Other information is also available in the policy expression context:

- `request.context["oauth_scopes"]` - list of scope names requested
- `request.context["oauth_grant_type"]` - the grant type
- `request.context["oauth_code_verifier"]` - a string or none

If you're authorizing with a JWT, then `request.context["oauth_jwt"]` is also available, which is the parsed JWT as a dictionary.

## Troubleshooting

### More detailed error information

If you receive an error response from authentik, it only includes a generic error, an error description, and the `request_id`.

However, you can obtain more detailed error information from the [authentik server container logs](../../../troubleshooting/logs/logs.mdx) by searching for the `request_id` from the response.

### OAuth introspection endpoint

To use the OAuth introspection endpoint to obtain more information on a token, you must first authenticate to it.

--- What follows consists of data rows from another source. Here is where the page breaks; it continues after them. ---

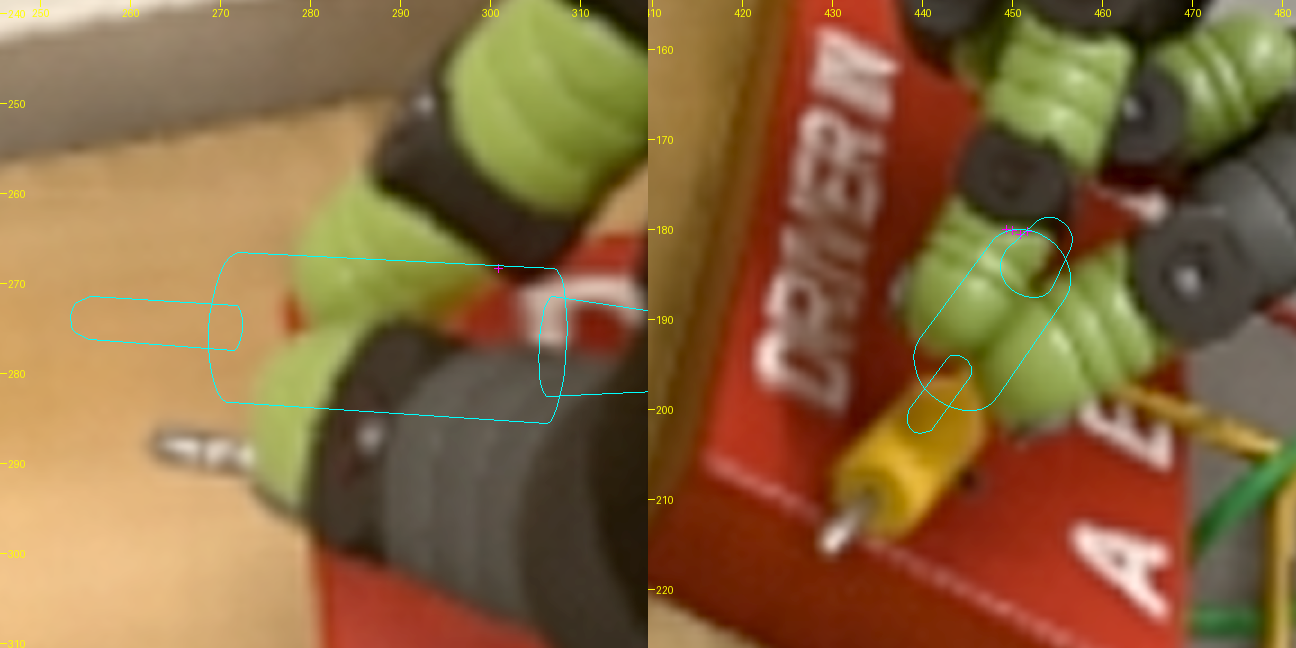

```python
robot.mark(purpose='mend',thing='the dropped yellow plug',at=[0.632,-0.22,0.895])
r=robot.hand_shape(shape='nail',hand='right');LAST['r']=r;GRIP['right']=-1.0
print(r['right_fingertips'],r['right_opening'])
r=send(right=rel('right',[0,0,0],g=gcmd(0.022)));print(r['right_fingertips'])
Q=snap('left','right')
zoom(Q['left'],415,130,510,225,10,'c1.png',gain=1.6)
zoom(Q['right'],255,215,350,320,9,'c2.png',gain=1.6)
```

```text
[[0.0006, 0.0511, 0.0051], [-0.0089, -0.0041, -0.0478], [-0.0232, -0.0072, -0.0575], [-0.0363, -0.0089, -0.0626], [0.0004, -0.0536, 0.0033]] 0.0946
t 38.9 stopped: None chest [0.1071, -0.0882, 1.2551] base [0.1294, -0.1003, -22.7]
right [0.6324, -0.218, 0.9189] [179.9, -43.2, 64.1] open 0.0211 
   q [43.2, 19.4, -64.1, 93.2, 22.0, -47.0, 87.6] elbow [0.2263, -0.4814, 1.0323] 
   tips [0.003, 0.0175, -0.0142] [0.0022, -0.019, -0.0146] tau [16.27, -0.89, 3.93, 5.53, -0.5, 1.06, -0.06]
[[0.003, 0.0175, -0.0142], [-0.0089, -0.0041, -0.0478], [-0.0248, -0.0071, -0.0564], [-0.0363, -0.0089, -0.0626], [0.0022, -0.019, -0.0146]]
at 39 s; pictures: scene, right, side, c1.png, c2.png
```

You are only able to introspect a token from the same provider that was used to authenticate, or you must exchange the token for a token from the provider as described above.

### Event logging

All of these authentication methods create a login event in the event logs rather than an authorization event. The event logs contain different information depending on the scenario:

- [Static authentication using credentials](#static-authentication): Authentication method `token`, with a dictionary containing the token identifier.
- [Static authentication and automatically generating the service account](#automatic-service-account-creation): Authentication method `oauth_client_secret`.
- [JWT authentication](#jwt-authentication): Authentication method `JWT`, with the parsed JWT and a reference to the source or provider.